No prestamos atención inmediata al mausoleo porque
el acantilado que daba a la ciudad ofrecía unas inmejorables vistas de toda la
ciudad, incluso del palacio nuevo de Umaid Bhawan. La torre del reloj se
elevaba como punto de referencia, las casas azules eran más abundantes.
La madera apilada anunció el crematorio. Los múltiples chhatris, las tumbas. La concentración cercana al acantilado agrupaba las tumbas menores en la misma piedra de la montaña. Los Rathore de Marwar descansaban manteniendo su mirada sobre la ciudad.
El edificio principal estaba sobre una plataforma de arenisca roja.
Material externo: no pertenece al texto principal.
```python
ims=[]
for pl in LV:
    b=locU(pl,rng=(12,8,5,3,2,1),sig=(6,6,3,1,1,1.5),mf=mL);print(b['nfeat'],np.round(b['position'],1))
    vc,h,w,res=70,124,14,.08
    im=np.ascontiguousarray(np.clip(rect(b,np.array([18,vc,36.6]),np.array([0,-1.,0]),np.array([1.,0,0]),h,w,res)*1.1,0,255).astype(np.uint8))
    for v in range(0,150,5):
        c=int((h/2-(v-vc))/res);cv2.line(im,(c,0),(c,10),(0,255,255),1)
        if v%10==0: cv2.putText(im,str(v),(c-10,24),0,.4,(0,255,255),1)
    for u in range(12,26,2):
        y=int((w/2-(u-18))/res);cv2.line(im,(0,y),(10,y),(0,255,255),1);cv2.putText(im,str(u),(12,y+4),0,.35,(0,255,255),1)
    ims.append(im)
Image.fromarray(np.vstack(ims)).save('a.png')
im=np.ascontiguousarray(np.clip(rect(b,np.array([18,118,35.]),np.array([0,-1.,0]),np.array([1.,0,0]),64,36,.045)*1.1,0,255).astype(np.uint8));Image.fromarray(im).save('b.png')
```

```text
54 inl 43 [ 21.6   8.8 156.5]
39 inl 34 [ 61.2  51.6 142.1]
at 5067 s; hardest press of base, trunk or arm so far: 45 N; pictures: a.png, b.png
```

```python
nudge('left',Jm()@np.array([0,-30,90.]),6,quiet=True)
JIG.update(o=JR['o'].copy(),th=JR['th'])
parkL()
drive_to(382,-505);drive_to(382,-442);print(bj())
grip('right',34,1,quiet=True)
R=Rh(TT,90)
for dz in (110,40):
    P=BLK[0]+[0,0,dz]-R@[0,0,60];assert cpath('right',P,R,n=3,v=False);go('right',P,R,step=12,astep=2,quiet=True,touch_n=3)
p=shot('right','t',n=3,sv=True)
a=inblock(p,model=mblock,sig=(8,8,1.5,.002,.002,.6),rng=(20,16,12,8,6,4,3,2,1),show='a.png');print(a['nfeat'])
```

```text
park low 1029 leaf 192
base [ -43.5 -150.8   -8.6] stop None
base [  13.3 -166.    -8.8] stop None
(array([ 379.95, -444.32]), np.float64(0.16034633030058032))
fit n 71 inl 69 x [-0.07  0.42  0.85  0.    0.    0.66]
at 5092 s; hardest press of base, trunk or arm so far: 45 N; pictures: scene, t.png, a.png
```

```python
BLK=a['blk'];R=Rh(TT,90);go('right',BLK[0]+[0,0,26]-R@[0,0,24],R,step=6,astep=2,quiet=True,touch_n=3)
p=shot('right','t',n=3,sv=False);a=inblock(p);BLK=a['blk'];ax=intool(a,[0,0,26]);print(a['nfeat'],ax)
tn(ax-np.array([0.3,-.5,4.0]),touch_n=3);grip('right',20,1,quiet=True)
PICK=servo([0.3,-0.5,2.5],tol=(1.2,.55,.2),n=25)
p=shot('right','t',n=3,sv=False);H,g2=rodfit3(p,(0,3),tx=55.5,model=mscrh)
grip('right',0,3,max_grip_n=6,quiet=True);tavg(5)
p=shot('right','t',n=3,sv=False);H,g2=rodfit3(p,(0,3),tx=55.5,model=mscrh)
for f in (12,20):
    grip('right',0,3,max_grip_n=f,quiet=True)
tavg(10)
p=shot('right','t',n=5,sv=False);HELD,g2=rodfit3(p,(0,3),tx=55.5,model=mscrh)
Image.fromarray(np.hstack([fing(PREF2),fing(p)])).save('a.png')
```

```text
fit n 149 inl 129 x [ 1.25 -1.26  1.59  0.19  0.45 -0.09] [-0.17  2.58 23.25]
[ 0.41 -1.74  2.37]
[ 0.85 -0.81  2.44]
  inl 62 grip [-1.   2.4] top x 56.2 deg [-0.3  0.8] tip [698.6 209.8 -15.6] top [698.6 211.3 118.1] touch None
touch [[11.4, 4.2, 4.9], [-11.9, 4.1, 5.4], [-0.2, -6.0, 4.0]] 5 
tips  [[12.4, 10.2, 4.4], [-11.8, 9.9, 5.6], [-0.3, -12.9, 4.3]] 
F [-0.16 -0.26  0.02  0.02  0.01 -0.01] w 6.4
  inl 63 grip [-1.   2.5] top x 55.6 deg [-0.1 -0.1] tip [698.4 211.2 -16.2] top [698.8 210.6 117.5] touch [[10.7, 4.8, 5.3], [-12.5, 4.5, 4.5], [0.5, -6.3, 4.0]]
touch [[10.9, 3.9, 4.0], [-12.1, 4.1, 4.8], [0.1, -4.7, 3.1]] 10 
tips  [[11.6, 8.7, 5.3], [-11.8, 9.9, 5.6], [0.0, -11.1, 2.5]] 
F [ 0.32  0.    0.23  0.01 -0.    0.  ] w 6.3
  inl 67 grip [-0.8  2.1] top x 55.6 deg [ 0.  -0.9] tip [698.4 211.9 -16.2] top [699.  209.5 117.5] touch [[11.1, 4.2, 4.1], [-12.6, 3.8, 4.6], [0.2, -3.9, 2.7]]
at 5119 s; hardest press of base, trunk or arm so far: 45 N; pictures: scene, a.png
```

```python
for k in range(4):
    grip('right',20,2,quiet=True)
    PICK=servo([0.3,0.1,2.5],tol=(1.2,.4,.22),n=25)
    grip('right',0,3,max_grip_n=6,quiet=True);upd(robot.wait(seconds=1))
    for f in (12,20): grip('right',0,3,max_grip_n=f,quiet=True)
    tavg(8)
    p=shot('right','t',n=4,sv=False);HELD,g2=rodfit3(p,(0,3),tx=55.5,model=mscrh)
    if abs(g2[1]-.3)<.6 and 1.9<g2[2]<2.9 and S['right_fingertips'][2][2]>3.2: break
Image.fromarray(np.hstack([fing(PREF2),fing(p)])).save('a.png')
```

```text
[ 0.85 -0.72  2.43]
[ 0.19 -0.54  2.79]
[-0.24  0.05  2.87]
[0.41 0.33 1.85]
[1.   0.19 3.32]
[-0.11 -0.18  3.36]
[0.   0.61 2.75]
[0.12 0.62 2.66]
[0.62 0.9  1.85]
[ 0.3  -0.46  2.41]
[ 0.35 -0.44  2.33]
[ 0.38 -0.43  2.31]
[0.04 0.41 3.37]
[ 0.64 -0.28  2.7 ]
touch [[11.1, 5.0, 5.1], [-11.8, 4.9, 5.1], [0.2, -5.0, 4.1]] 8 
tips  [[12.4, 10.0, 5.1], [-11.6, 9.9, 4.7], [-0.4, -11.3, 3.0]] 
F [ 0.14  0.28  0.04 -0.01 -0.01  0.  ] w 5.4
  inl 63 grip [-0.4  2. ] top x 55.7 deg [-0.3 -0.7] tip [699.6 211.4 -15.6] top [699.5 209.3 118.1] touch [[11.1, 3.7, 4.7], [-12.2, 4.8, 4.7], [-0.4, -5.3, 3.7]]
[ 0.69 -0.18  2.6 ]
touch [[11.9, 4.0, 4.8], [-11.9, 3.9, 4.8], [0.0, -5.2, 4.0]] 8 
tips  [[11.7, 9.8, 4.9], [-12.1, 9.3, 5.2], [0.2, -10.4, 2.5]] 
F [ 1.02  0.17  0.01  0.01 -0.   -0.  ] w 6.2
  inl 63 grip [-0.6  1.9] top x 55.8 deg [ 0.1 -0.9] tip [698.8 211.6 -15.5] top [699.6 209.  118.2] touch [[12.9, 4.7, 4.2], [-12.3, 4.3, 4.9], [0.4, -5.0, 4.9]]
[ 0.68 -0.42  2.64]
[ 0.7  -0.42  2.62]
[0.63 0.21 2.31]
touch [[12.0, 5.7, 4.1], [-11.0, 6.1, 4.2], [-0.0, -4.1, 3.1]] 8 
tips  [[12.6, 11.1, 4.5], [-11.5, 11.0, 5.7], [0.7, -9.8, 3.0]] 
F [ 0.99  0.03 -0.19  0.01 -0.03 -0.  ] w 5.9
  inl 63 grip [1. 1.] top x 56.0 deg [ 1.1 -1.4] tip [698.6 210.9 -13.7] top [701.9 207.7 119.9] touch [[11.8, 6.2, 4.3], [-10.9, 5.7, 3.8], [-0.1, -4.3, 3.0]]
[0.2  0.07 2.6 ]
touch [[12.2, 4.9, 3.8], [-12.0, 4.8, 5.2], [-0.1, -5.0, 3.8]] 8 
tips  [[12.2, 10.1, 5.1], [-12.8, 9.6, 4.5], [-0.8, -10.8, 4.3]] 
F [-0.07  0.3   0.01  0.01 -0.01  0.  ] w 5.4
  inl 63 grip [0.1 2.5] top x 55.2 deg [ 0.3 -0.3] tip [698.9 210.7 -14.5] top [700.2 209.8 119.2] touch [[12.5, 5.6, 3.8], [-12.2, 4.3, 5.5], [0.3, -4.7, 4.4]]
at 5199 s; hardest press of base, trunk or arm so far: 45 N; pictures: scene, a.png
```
Su torre central acababa en un cono rodeado de cuatro chatris y recordaba al monte de cinco picos de la mitología india y a los cinco elementos: tierra, aire, agua, fuego y éter. Otros cuatro chhatris ocupaban las esquinas y otros más pequeños toda la barandilla superior.
A un costado estaban otros tres cenotafios secundarios, de estructura más sencilla aunque igualmente bien trabajados. Ahí nos encontramos a un maño bastante simpático que viajaba solo. Había llegado en nuestro mismo vuelo pero no habíamos hablado con él hasta ese momento.
El jardín era agradable. En otras circunstancias hubiera sido ideal para pasear y concentrarse en los pensamientos, charlar o leer un libro. Estaba perfectamente cuidado. Un ejemplo más del concepto de la muerte para este pueblo admirable.
Una filigrana de piedra, fue lo que pensé desde las escaleras. Las celosías de mármol cubrían los arcos. Las contraventanas eran de color verde, bien trabajadas.
El interior era sencillo: un par de mesas en la primera parte y unos balancines muy historiados con fotos del maharajá en la parte opuesta. Puertas y ventanas eran excelentes trabajos de la madera. Era acogedor, como si la idea de su creación fuera atraer a esta última residencia como fuera atractiva la que ocupó en vida. Respiré hondo, como lo hago ahora al escribir sobre este mausoleo. El aire contenía una paz indescriptible.
El monumento nos dejó una excelente sensación.